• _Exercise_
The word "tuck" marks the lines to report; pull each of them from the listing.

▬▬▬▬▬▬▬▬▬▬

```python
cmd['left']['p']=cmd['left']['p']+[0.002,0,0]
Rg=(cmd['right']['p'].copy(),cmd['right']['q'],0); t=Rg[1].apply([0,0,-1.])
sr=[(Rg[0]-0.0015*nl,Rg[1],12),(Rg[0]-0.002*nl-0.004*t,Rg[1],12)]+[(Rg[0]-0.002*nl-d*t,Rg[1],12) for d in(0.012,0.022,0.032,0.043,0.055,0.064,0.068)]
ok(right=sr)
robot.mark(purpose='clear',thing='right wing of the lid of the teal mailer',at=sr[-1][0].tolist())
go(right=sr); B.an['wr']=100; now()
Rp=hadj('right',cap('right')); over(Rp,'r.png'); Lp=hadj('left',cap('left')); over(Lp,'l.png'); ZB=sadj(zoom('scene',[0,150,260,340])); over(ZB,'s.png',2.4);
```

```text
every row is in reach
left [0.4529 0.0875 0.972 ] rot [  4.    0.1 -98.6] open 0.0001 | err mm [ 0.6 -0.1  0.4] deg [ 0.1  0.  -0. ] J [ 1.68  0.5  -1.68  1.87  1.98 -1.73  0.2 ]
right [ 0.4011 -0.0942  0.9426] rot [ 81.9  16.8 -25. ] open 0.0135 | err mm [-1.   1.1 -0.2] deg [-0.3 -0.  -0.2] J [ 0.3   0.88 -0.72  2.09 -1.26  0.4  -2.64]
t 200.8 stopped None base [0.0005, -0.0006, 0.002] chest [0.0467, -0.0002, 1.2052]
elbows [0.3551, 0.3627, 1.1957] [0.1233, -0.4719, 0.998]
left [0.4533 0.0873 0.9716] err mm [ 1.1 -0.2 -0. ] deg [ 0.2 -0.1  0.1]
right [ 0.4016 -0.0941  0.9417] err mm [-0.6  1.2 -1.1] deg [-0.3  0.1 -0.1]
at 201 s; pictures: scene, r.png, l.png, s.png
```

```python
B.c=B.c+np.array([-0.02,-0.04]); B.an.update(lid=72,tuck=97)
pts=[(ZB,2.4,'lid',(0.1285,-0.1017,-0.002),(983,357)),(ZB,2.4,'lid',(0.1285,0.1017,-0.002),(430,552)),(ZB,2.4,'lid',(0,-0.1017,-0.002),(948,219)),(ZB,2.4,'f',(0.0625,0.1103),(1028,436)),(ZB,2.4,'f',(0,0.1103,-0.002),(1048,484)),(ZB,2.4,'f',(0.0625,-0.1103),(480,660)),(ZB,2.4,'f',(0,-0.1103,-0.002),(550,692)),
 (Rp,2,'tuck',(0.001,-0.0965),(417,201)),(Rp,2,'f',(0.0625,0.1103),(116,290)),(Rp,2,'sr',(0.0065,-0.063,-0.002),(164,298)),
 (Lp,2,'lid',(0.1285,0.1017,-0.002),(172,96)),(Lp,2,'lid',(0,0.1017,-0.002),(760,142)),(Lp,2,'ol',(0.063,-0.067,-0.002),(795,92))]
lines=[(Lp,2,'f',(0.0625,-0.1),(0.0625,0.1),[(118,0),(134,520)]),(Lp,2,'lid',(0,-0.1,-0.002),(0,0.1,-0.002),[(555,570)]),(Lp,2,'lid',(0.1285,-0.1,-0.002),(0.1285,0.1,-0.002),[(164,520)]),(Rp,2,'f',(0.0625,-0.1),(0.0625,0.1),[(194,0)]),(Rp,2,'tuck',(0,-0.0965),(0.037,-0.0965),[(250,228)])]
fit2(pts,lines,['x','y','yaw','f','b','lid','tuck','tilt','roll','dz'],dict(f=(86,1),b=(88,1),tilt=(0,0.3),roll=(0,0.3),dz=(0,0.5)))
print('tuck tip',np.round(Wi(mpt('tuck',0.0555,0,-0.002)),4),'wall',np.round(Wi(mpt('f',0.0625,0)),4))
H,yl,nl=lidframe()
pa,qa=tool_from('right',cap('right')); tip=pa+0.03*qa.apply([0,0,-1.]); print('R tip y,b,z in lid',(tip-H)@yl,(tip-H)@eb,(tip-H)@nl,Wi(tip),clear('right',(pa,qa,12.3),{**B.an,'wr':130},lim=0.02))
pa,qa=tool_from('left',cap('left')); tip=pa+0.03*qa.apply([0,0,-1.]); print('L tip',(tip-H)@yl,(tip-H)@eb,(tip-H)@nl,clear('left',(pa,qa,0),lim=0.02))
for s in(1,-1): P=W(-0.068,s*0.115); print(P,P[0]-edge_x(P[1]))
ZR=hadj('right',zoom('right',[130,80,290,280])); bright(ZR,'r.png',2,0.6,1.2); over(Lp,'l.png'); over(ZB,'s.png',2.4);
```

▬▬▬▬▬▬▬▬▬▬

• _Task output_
B.c=B.c+np.array([-0.02,-0.04]); B.an.update(lid=72,tuck=97)
 (Rp,2,'tuck',(0.001,-0.0965),(417,201)),(Rp,2,'f',(0.0625,0.1103),(116,290)),(Rp,2,'sr',(0.0065,-0.063,-0.002),(164,298)),
lines=[(Lp,2,'f',(0.0625,-0.1),(0.0625,0.1),[(118,0),(134,520)]),(Lp,2,'lid',(0,-0.1,-0.002),(0,0.1,-0.002),[(555,570)]),(Lp,2,'lid',(0.1285,-0.1,-0.002),(0.1285,0.1,-0.002),[(164,520)]),(Rp,2,'f',(0.0625,-0.1),(0.0625,0.1),[(194,0)]),(Rp,2,'tuck',(0,-0.0965),(0.037,-0.0965),[(250,228)])]
fit2(pts,lines,['x','y','yaw','f','b','lid','tuck','tilt','roll','dz'],dict(f=(86,1),b=(88,1),tilt=(0,0.3),roll=(0,0.3),dz=(0,0.5)))
print('tuck tip',np.round(Wi(mpt('tuck',0.0555,0,-0.002)),4),'wall',np.round(Wi(mpt('f',0.0625,0)),4))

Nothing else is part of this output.